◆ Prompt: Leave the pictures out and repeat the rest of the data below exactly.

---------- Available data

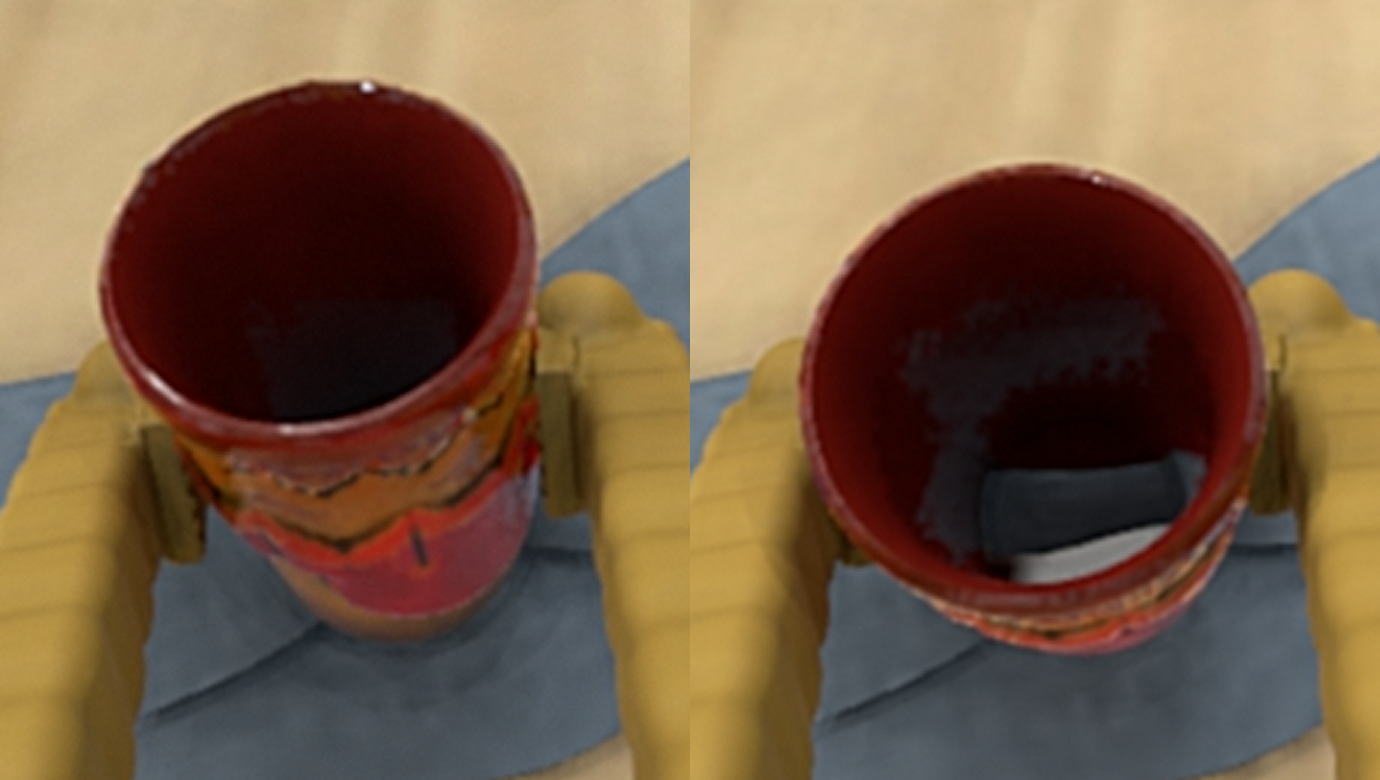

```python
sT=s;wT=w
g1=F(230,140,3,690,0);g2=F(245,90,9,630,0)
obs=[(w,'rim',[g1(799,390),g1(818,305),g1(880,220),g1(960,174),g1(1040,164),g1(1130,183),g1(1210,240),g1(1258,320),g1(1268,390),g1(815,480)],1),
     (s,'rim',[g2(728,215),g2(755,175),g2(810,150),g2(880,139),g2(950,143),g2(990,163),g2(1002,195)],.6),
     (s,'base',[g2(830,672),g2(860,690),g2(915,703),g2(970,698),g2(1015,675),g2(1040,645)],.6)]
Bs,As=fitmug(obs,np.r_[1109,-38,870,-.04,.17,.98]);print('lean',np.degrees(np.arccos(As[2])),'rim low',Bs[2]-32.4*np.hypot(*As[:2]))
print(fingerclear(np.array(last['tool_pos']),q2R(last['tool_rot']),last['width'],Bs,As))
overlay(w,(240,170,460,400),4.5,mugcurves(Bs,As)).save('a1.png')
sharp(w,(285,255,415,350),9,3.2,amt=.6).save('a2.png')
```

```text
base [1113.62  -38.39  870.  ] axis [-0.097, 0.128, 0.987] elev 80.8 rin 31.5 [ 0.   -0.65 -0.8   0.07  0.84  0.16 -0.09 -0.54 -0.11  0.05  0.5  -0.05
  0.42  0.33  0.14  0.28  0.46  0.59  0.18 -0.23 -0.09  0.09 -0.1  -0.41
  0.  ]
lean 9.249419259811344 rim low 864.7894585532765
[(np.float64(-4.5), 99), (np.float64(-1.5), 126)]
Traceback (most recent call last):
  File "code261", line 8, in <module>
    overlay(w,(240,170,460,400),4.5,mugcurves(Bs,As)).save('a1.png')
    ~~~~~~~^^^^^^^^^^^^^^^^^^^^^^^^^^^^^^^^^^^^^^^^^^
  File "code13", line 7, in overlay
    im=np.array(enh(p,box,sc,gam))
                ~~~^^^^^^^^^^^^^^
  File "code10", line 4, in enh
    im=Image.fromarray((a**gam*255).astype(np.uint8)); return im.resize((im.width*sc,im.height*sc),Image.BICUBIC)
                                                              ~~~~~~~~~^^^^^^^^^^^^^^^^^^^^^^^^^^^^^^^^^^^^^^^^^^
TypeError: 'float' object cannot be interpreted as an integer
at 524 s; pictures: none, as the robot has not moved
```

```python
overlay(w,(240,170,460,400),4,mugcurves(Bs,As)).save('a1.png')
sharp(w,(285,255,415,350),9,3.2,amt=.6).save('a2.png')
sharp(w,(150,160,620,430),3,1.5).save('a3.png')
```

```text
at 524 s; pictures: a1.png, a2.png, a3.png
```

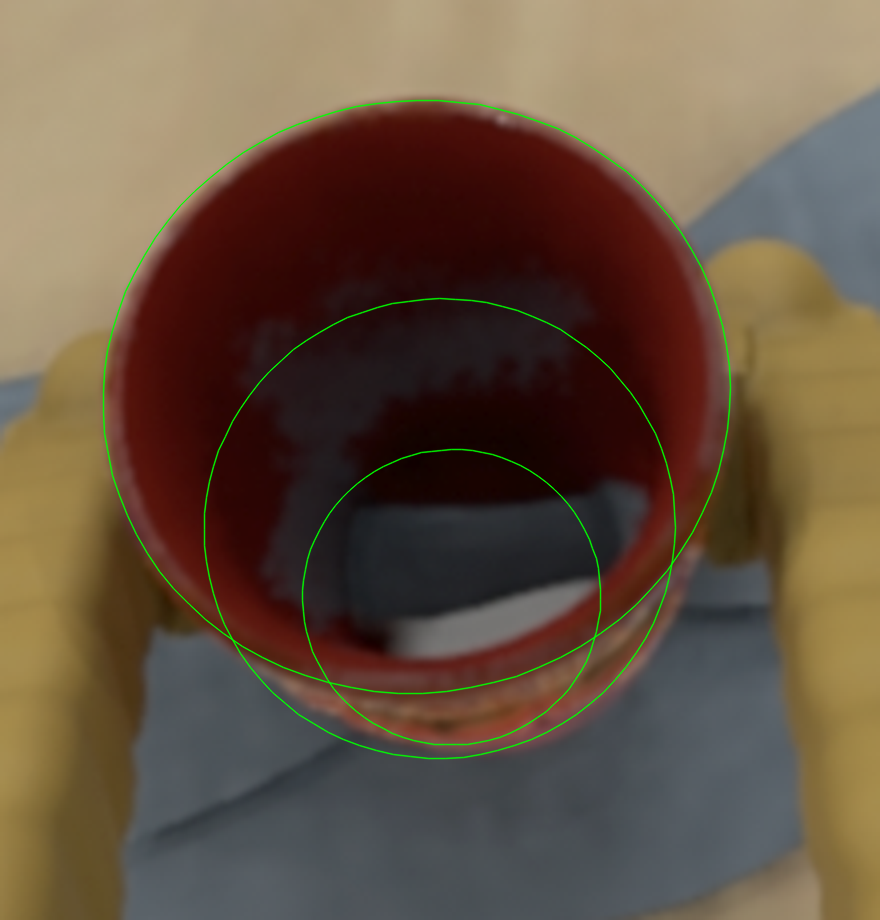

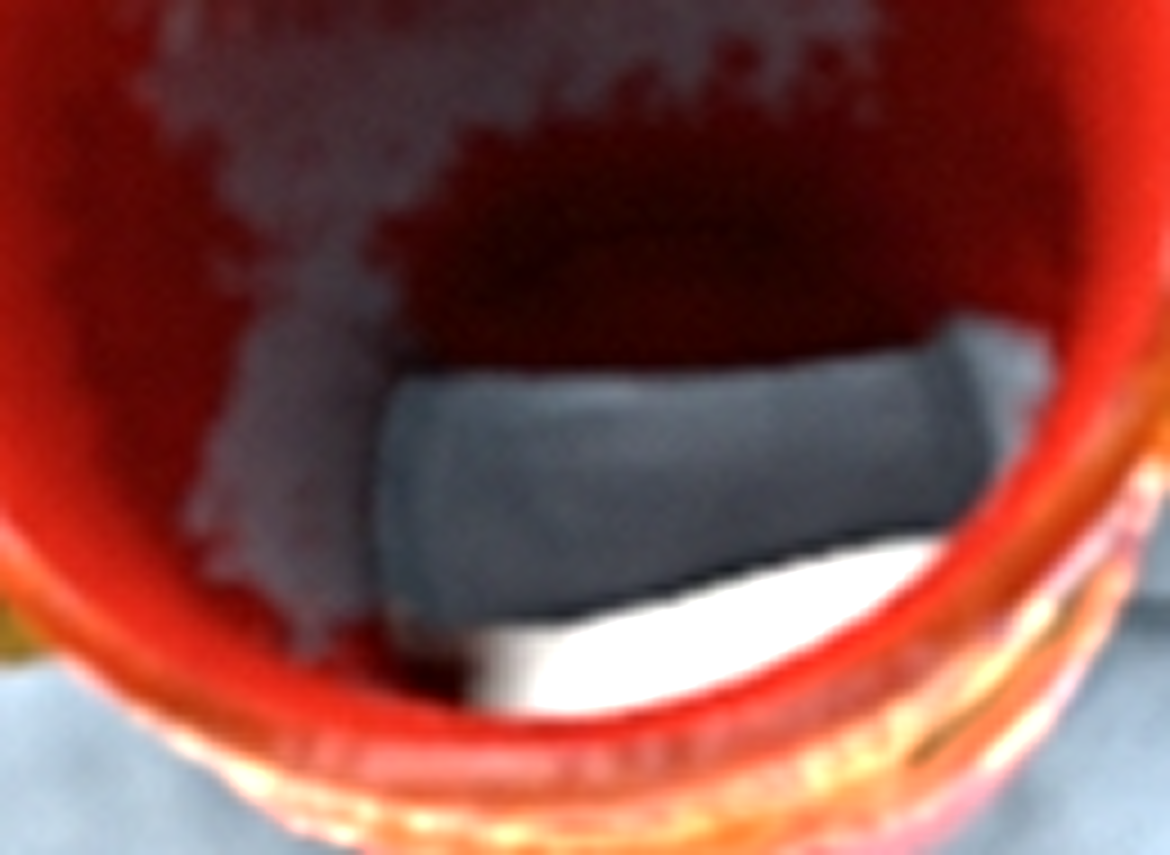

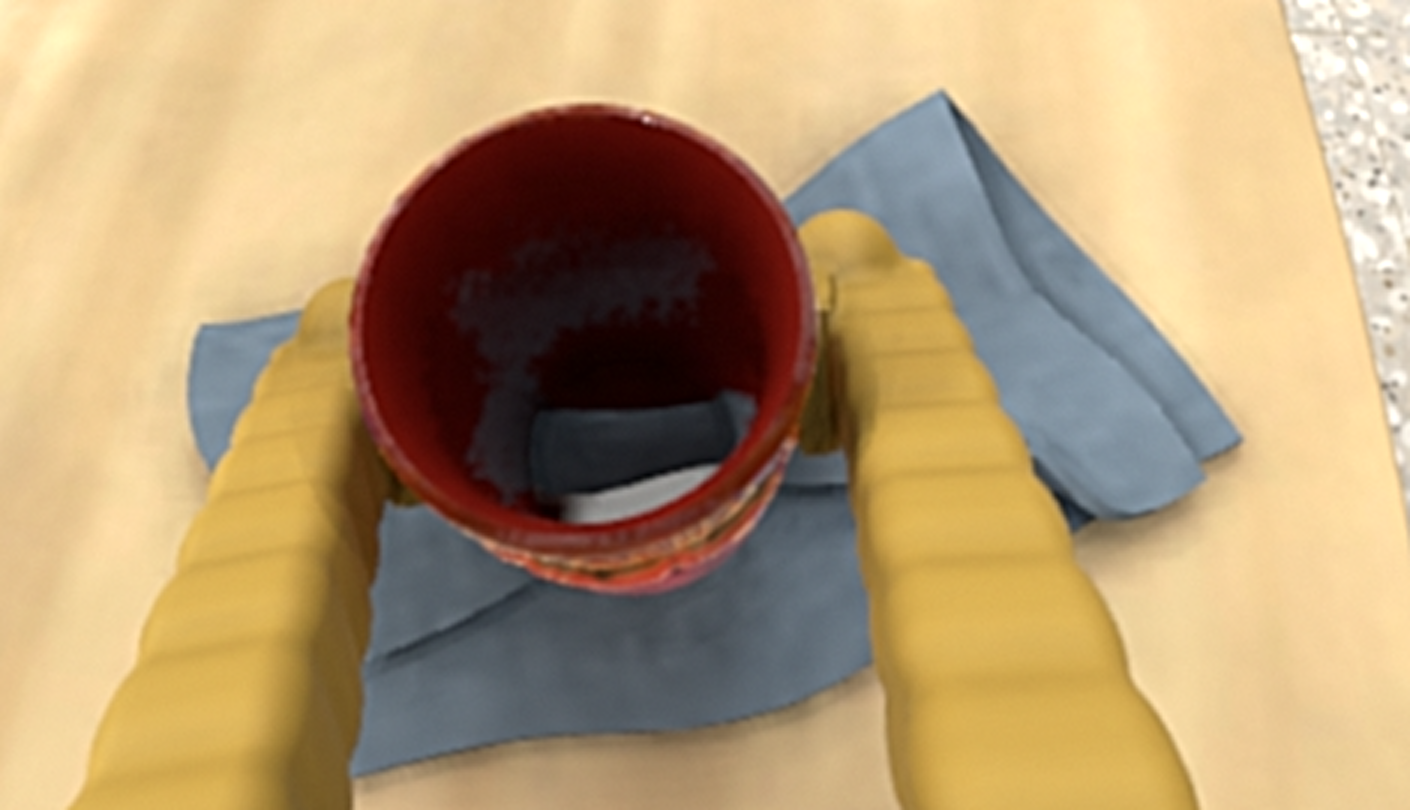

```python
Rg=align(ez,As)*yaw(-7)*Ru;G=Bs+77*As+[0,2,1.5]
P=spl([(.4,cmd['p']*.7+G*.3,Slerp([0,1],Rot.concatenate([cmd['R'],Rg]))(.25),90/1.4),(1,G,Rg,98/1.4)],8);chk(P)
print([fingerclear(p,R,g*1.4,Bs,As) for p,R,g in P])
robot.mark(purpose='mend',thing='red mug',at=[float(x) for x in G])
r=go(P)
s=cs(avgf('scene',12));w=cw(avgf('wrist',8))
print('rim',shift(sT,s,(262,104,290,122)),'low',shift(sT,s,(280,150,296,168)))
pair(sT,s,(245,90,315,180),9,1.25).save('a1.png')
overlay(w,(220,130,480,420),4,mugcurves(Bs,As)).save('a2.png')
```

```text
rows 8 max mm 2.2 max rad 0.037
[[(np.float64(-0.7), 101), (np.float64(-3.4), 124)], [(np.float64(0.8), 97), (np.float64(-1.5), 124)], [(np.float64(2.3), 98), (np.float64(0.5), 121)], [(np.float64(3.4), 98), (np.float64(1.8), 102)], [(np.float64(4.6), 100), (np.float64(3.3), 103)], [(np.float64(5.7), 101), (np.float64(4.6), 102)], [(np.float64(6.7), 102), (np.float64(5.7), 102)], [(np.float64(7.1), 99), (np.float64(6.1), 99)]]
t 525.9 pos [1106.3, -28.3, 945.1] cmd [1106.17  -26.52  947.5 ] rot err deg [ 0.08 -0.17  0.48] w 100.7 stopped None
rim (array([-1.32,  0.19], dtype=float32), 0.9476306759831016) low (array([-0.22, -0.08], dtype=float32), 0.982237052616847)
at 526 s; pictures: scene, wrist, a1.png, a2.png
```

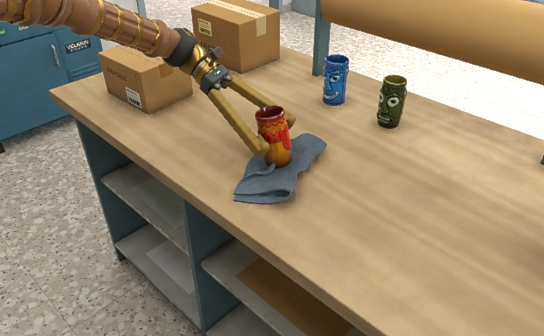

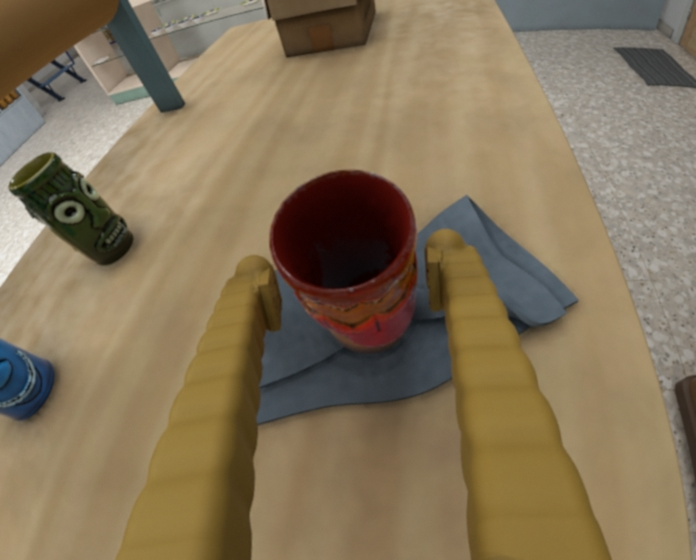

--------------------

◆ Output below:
```python
sT=s;wT=w
g1=F(230,140,3,690,0);g2=F(245,90,9,630,0)
obs=[(w,'rim',[g1(799,390),g1(818,305),g1(880,220),g1(960,174),g1(1040,164),g1(1130,183),g1(1210,240),g1(1258,320),g1(1268,390),g1(815,480)],1),
     (s,'rim',[g2(728,215),g2(755,175),g2(810,150),g2(880,139),g2(950,143),g2(990,163),g2(1002,195)],.6),
     (s,'base',[g2(830,672),g2(860,690),g2(915,703),g2(970,698),g2(1015,675),g2(1040,645)],.6)]
Bs,As=fitmug(obs,np.r_[1109,-38,870,-.04,.17,.98]);print('lean',np.degrees(np.arccos(As[2])),'rim low',Bs[2]-32.4*np.hypot(*As[:2]))
print(fingerclear(np.array(last['tool_pos']),q2R(last['tool_rot']),last['width'],Bs,As))
overlay(w,(240,170,460,400),4.5,mugcurves(Bs,As)).save('a1.png')
sharp(w,(285,255,415,350),9,3.2,amt=.6).save('a2.png')
```

```text
base [1113.62  -38.39  870.  ] axis [-0.097, 0.128, 0.987] elev 80.8 rin 31.5 [ 0.   -0.65 -0.8   0.07  0.84  0.16 -0.09 -0.54 -0.11  0.05  0.5  -0.05
  0.42  0.33  0.14  0.28  0.46  0.59  0.18 -0.23 -0.09  0.09 -0.1  -0.41
  0.  ]
lean 9.249419259811344 rim low 864.7894585532765
[(np.float64(-4.5), 99), (np.float64(-1.5), 126)]
Traceback (most recent call last):
  File "code261", line 8, in <module>
    overlay(w,(240,170,460,400),4.5,mugcurves(Bs,As)).save('a1.png')
    ~~~~~~~^^^^^^^^^^^^^^^^^^^^^^^^^^^^^^^^^^^^^^^^^^
  File "code13", line 7, in overlay
    im=np.array(enh(p,box,sc,gam))
                ~~~^^^^^^^^^^^^^^
  File "code10", line 4, in enh
    im=Image.fromarray((a**gam*255).astype(np.uint8)); return im.resize((im.width*sc,im.height*sc),Image.BICUBIC)
                                                              ~~~~~~~~~^^^^^^^^^^^^^^^^^^^^^^^^^^^^^^^^^^^^^^^^^^
TypeError: 'float' object cannot be interpreted as an integer
at 524 s; pictures: none, as the robot has not moved
```

```python
overlay(w,(240,170,460,400),4,mugcurves(Bs,As)).save('a1.png')
sharp(w,(285,255,415,350),9,3.2,amt=.6).save('a2.png')
sharp(w,(150,160,620,430),3,1.5).save('a3.png')
```

```text
at 524 s; pictures: a1.png, a2.png, a3.png
```




```python
Rg=align(ez,As)*yaw(-7)*Ru;G=Bs+77*As+[0,2,1.5]
P=spl([(.4,cmd['p']*.7+G*.3,Slerp([0,1],Rot.concatenate([cmd['R'],Rg]))(.25),90/1.4),(1,G,Rg,98/1.4)],8);chk(P)
print([fingerclear(p,R,g*1.4,Bs,As) for p,R,g in P])
robot.mark(purpose='mend',thing='red mug',at=[float(x) for x in G])
r=go(P)
s=cs(avgf('scene',12));w=cw(avgf('wrist',8))
print('rim',shift(sT,s,(262,104,290,122)),'low',shift(sT,s,(280,150,296,168)))
pair(sT,s,(245,90,315,180),9,1.25).save('a1.png')
overlay(w,(220,130,480,420),4,mugcurves(Bs,As)).save('a2.png')
```

```text
rows 8 max mm 2.2 max rad 0.037
[[(np.float64(-0.7), 101), (np.float64(-3.4), 124)], [(np.float64(0.8), 97), (np.float64(-1.5), 124)], [(np.float64(2.3), 98), (np.float64(0.5), 121)], [(np.float64(3.4), 98), (np.float64(1.8), 102)], [(np.float64(4.6), 100), (np.float64(3.3), 103)], [(np.float64(5.7), 101), (np.float64(4.6), 102)], [(np.float64(6.7), 102), (np.float64(5.7), 102)], [(np.float64(7.1), 99), (np.float64(6.1), 99)]]
t 525.9 pos [1106.3, -28.3, 945.1] cmd [1106.17  -26.52  947.5 ] rot err deg [ 0.08 -0.17  0.48] w 100.7 stopped None
rim (array([-1.32,  0.19], dtype=float32), 0.9476306759831016) low (array([-0.22, -0.08], dtype=float32), 0.982237052616847)
at 526 s; pictures: scene, wrist, a1.png, a2.png
```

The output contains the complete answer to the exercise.